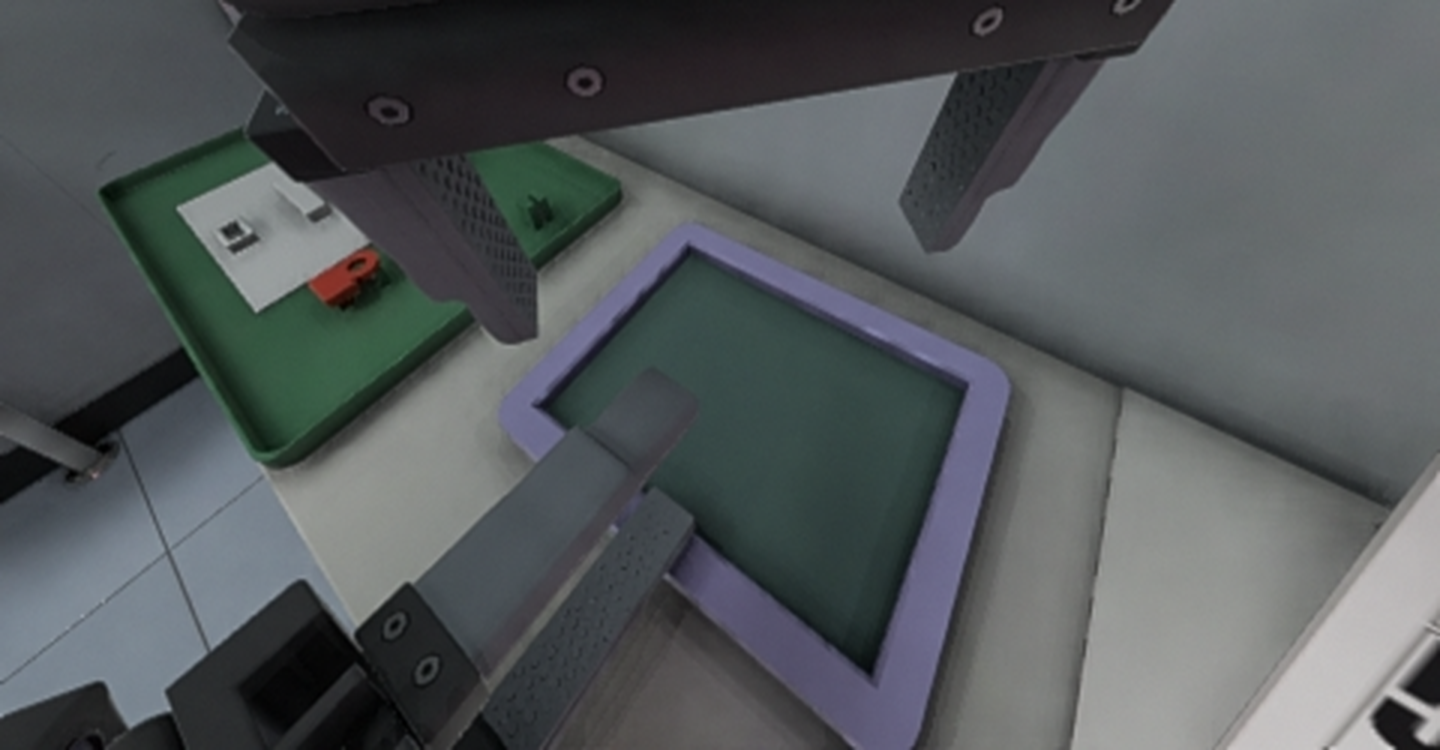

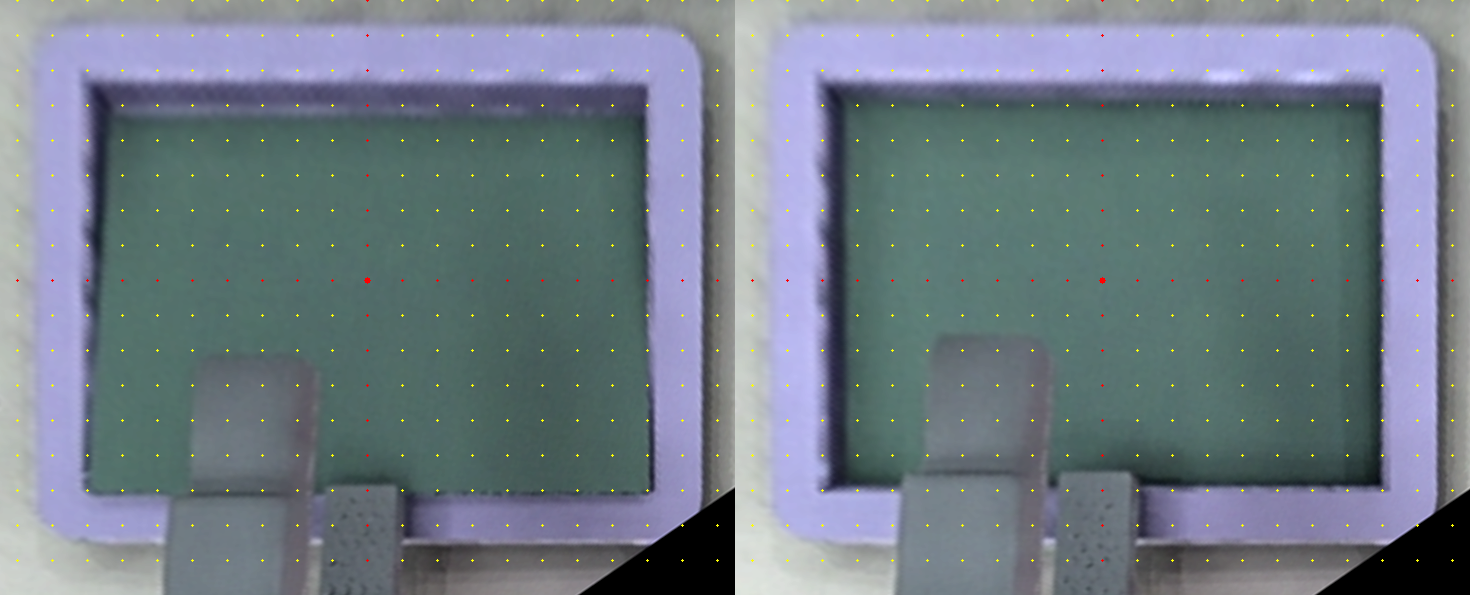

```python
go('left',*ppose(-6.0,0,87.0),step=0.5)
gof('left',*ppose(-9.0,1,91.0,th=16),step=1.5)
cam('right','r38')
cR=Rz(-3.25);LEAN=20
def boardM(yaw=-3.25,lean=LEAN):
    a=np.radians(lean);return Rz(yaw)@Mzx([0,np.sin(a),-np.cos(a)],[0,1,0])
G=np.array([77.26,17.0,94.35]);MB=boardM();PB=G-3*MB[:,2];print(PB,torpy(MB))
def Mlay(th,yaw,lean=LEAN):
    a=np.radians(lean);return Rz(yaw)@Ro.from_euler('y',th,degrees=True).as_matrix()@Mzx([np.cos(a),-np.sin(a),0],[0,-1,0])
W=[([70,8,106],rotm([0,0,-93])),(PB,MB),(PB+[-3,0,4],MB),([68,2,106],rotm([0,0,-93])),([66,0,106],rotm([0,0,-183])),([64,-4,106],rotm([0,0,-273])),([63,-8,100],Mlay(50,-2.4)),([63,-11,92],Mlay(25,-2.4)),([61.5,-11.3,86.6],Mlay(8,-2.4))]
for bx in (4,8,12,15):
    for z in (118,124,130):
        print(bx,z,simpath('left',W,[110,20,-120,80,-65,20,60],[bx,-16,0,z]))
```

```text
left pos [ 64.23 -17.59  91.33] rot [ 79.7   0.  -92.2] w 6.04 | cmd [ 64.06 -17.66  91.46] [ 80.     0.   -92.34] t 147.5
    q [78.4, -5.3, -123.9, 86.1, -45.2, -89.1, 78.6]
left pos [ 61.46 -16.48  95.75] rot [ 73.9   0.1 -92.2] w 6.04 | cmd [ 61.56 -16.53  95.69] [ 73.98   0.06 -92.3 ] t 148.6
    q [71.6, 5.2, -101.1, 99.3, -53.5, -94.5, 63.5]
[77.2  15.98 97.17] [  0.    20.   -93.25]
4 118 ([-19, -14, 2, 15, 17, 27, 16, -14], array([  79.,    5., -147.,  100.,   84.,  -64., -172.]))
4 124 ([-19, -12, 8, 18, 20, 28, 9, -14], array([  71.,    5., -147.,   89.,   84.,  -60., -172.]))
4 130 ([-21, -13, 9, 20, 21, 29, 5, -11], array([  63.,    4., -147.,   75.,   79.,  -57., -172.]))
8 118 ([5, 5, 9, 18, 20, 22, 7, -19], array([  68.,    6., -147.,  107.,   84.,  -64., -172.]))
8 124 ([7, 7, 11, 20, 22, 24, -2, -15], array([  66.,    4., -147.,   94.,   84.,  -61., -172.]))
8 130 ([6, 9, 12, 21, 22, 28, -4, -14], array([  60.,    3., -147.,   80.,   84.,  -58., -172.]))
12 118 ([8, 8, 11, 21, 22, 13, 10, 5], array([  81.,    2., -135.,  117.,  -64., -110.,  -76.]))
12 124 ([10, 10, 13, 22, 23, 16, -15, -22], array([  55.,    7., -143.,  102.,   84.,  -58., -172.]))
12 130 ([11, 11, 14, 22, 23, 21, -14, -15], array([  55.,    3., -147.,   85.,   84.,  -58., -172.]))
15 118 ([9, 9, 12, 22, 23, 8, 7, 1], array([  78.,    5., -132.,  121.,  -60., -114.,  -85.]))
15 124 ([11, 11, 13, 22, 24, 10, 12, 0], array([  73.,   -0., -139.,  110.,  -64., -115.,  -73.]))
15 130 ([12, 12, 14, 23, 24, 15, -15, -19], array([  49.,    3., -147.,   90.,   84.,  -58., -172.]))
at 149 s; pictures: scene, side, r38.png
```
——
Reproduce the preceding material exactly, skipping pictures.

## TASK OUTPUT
```python
go('left',*ppose(-6.0,0,87.0),step=0.5)
gof('left',*ppose(-9.0,1,91.0,th=16),step=1.5)
cam('right','r38')
cR=Rz(-3.25);LEAN=20
def boardM(yaw=-3.25,lean=LEAN):
    a=np.radians(lean);return Rz(yaw)@Mzx([0,np.sin(a),-np.cos(a)],[0,1,0])
G=np.array([77.26,17.0,94.35]);MB=boardM();PB=G-3*MB[:,2];print(PB,torpy(MB))
def Mlay(th,yaw,lean=LEAN):
    a=np.radians(lean);return Rz(yaw)@Ro.from_euler('y',th,degrees=True).as_matrix()@Mzx([np.cos(a),-np.sin(a),0],[0,-1,0])
W=[([70,8,106],rotm([0,0,-93])),(PB,MB),(PB+[-3,0,4],MB),([68,2,106],rotm([0,0,-93])),([66,0,106],rotm([0,0,-183])),([64,-4,106],rotm([0,0,-273])),([63,-8,100],Mlay(50,-2.4)),([63,-11,92],Mlay(25,-2.4)),([61.5,-11.3,86.6],Mlay(8,-2.4))]
for bx in (4,8,12,15):
    for z in (118,124,130):
        print(bx,z,simpath('left',W,[110,20,-120,80,-65,20,60],[bx,-16,0,z]))
```

```text
left pos [ 64.23 -17.59  91.33] rot [ 79.7   0.  -92.2] w 6.04 | cmd [ 64.06 -17.66  91.46] [ 80.     0.   -92.34] t 147.5
    q [78.4, -5.3, -123.9, 86.1, -45.2, -89.1, 78.6]
left pos [ 61.46 -16.48  95.75] rot [ 73.9   0.1 -92.2] w 6.04 | cmd [ 61.56 -16.53  95.69] [ 73.98   0.06 -92.3 ] t 148.6
    q [71.6, 5.2, -101.1, 99.3, -53.5, -94.5, 63.5]
[77.2  15.98 97.17] [  0.    20.   -93.25]
4 118 ([-19, -14, 2, 15, 17, 27, 16, -14], array([  79.,    5., -147.,  100.,   84.,  -64., -172.]))
4 124 ([-19, -12, 8, 18, 20, 28, 9, -14], array([  71.,    5., -147.,   89.,   84.,  -60., -172.]))
4 130 ([-21, -13, 9, 20, 21, 29, 5, -11], array([  63.,    4., -147.,   75.,   79.,  -57., -172.]))
8 118 ([5, 5, 9, 18, 20, 22, 7, -19], array([  68.,    6., -147.,  107.,   84.,  -64., -172.]))
8 124 ([7, 7, 11, 20, 22, 24, -2, -15], array([  66.,    4., -147.,   94.,   84.,  -61., -172.]))
8 130 ([6, 9, 12, 21, 22, 28, -4, -14], array([  60.,    3., -147.,   80.,   84.,  -58., -172.]))
12 118 ([8, 8, 11, 21, 22, 13, 10, 5], array([  81.,    2., -135.,  117.,  -64., -110.,  -76.]))
12 124 ([10, 10, 13, 22, 23, 16, -15, -22], array([  55.,    7., -143.,  102.,   84.,  -58., -172.]))
12 130 ([11, 11, 14, 22, 23, 21, -14, -15], array([  55.,    3., -147.,   85.,   84.,  -58., -172.]))
15 118 ([9, 9, 12, 22, 23, 8, 7, 1], array([  78.,    5., -132.,  121.,  -60., -114.,  -85.]))
15 124 ([11, 11, 13, 22, 24, 10, 12, 0], array([  73.,   -0., -139.,  110.,  -64., -115.,  -73.]))
15 130 ([12, 12, 14, 23, 24, 15, -15, -19], array([  49.,    3., -147.,   90.,   84.,  -58., -172.]))
at 149 s; pictures: scene, side, r38.png
```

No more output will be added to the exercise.